Упругий плевок полетел на соседние рельсы.
— А честно говоря, гибнет нашего брата уйма, — продолжал Снегирев. — Опытные летчики погибли в первых боях. Сейчас зеленая молодежь идет на фронт. Налет пустяковый, только что за ручку научились держаться. Вылетает шестерка на задание — возвращаются три, два… а то и совсем ни одного. Там такая рубка, браток! Кто не был, тот побудет, кто побыл, не забудет.
Потолковали еще с полчасика, выкурили по третьей. Интересно побыть с фронтовиком, да надо идти Горячеватому: время близится к обеду.
Сделав несколько шагов от окна, Горячеватый ощутил на затылке взгляд того парня. Оглянулся, и даже не по себе ему сделалось: на нем остановились округлые, немигающие глаза, в которых было что-то не от мира сего. Тоска, отчаяние, боль переполнили эти глаза. Снегирев высунулся из окна по грудь, и только теперь можно было заметить, что правой руки у него нет по локоть.
— Летай, Ваня. Летай, как только можешь, и плюй на все остальное. Понял?! А я уже отлетался…
После этих слов Снегирев скрылся в купе, видно, упав на постель. Послышался его надрывный, пронизывающий душу стон — так стонут во время приступа падучей болезни, чтобы потом надолго замереть.
Начальник школы пилотов, невысокий, но с богатырским разворотом плеч полковник, пробежав глазами рапорт Горячеватого, швырнул бумагу ему обратно.
— Почему не по команде обращаетесь, товарищ младший лейтенант? Устава не знаете?
— Разрешите сказать, товарищ полковник: я и командиру эскадрильи уже писал и в отдел кадров…
Не слушая объяснений, полковник продолжал начальственным тоном:
— Не по команде — это раз. Во-вторых, надо же понимать простую истину: если все инструкторы разбегутся на фронт, кто будет готовить летный состав для того же фронта? Возьмите свой э-э-э… бессмысленный рапорт.

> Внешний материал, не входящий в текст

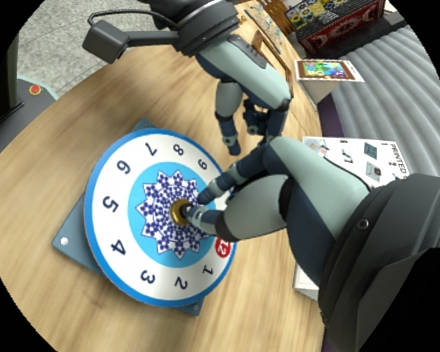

Полковник приподнялся, собираясь, очевидно, протянуть руку и пожелать всего хорошего. Но Горячеватый держался на расстоянии. Нет, не для того он за четыреста километров прилетел, чтобы так вот выставили его за дверь, будто школьника.
— Товарищ полковник, разрешите доложить.
— О чем тут докладывать? Все ясно. Ответ вам дан, времени на пустые разговоры и так немало затрачено.
— Товарищ полковник, разрешите! — еще тверже произнес Горячеватый, сцепив челюсти, что тиски железные.
— Ну, слушаю вас. — Начальник школы вновь откинулся на спинку кресла.
Чтобы не сбиться, не скомкать свои, как ему казалось, очень убедительные доводы, Горячеватый начал говорить медленно, отрубая фразы, каждую в отдельности.
— Идеть тяжкий период войны. Сейчас на фронт нужно опытных летчиков. А такие выпускники, каких теперь выпекають… Лучше они пойдуть на фронт потом, когда немного легче станет.